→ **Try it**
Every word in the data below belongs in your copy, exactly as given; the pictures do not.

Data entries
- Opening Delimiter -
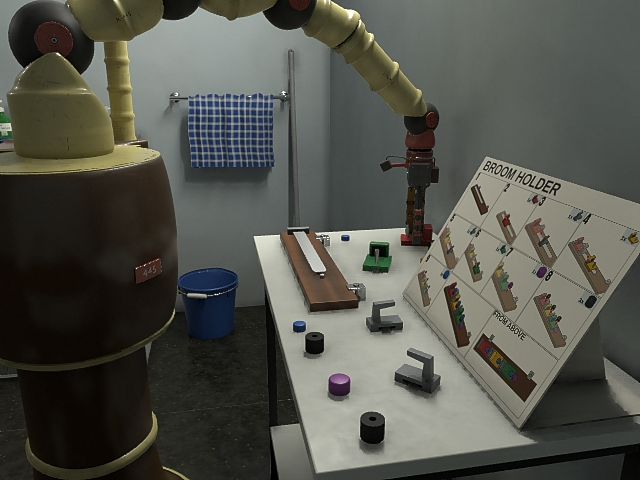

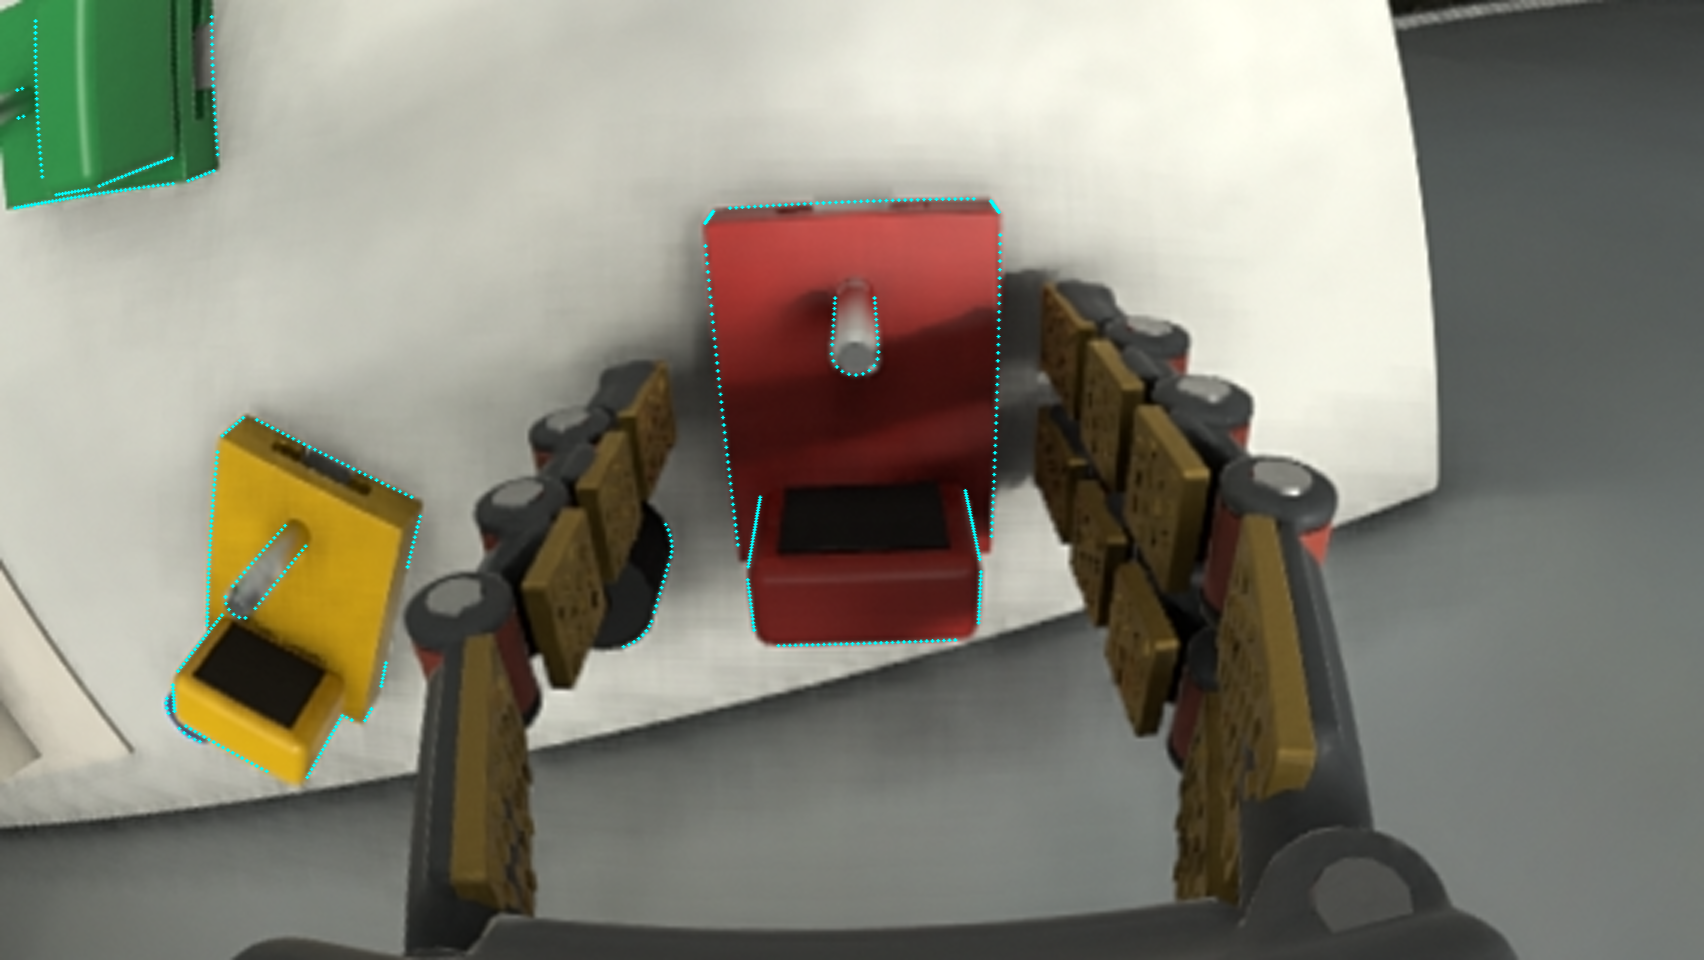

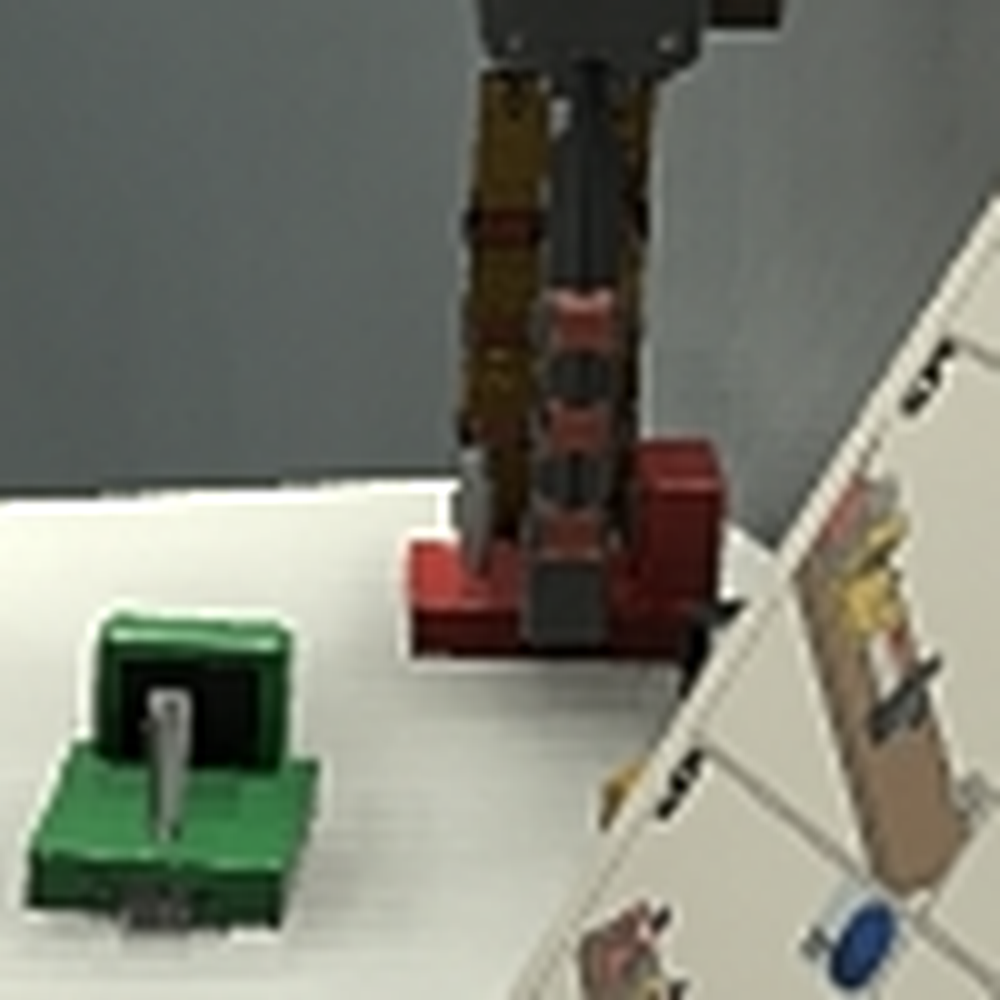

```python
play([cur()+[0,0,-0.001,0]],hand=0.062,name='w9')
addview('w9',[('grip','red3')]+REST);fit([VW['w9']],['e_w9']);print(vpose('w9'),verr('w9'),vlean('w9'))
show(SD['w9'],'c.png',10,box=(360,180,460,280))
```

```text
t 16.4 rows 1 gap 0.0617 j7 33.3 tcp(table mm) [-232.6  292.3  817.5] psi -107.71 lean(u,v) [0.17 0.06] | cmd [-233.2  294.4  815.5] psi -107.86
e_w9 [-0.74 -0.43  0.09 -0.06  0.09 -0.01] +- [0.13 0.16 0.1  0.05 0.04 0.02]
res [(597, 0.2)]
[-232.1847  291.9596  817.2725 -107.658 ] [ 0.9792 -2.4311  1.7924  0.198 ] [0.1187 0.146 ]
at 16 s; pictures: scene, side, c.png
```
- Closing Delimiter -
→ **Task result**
```python
play([cur()+[0,0,-0.001,0]],hand=0.062,name='w9')
addview('w9',[('grip','red3')]+REST);fit([VW['w9']],['e_w9']);print(vpose('w9'),verr('w9'),vlean('w9'))
show(SD['w9'],'c.png',10,box=(360,180,460,280))
```

```text
t 16.4 rows 1 gap 0.0617 j7 33.3 tcp(table mm) [-232.6  292.3  817.5] psi -107.71 lean(u,v) [0.17 0.06] | cmd [-233.2  294.4  815.5] psi -107.86
e_w9 [-0.74 -0.43  0.09 -0.06  0.09 -0.01] +- [0.13 0.16 0.1  0.05 0.04 0.02]
res [(597, 0.2)]
[-232.1847  291.9596  817.2725 -107.658 ] [ 0.9792 -2.4311  1.7924  0.198 ] [0.1187 0.146 ]
at 16 s; pictures: scene, side, c.png
```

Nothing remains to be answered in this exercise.